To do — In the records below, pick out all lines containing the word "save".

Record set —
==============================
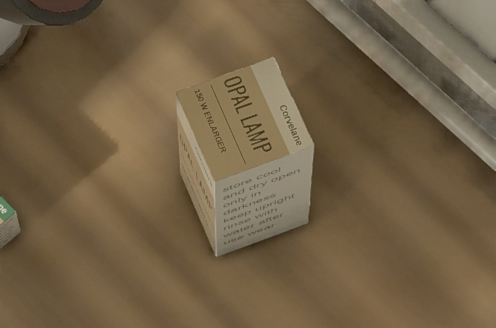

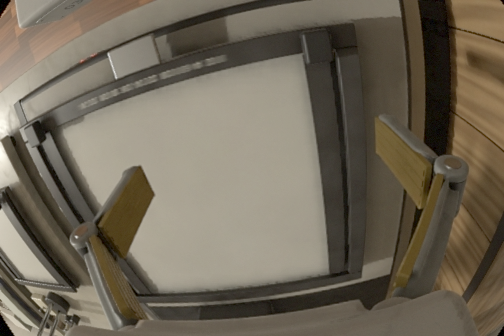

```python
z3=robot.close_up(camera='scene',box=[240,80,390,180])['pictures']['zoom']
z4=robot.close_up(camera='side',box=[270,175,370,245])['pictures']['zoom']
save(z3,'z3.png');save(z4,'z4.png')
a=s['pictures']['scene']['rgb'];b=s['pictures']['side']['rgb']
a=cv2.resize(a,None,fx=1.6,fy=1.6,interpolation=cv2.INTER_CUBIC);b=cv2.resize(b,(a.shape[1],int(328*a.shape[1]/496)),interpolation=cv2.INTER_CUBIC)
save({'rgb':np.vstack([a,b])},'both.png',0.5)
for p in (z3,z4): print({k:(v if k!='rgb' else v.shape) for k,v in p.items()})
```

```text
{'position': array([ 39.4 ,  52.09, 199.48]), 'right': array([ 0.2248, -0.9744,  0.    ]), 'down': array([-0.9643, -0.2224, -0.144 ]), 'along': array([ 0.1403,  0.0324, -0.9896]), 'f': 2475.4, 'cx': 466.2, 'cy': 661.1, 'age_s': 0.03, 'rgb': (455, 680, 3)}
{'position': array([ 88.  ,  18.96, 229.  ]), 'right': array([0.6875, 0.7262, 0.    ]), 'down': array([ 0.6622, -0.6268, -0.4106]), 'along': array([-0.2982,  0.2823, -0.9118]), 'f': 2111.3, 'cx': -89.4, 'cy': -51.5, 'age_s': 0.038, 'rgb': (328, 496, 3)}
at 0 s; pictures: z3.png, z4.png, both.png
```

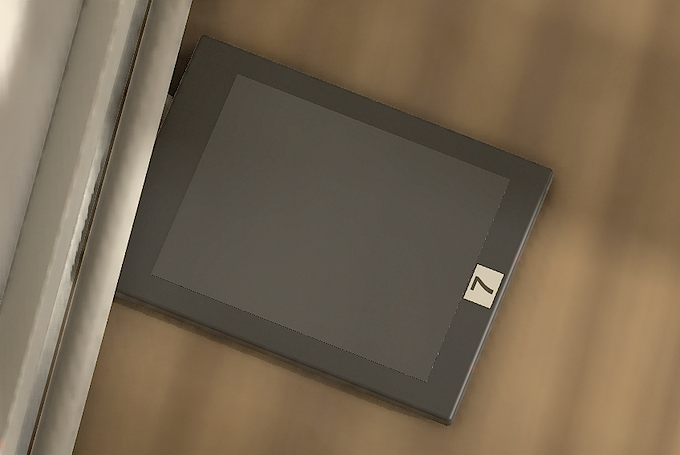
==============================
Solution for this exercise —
save(z3,'z3.png');save(z4,'z4.png')
save({'rgb':np.vstack([a,b])},'both.png',0.5)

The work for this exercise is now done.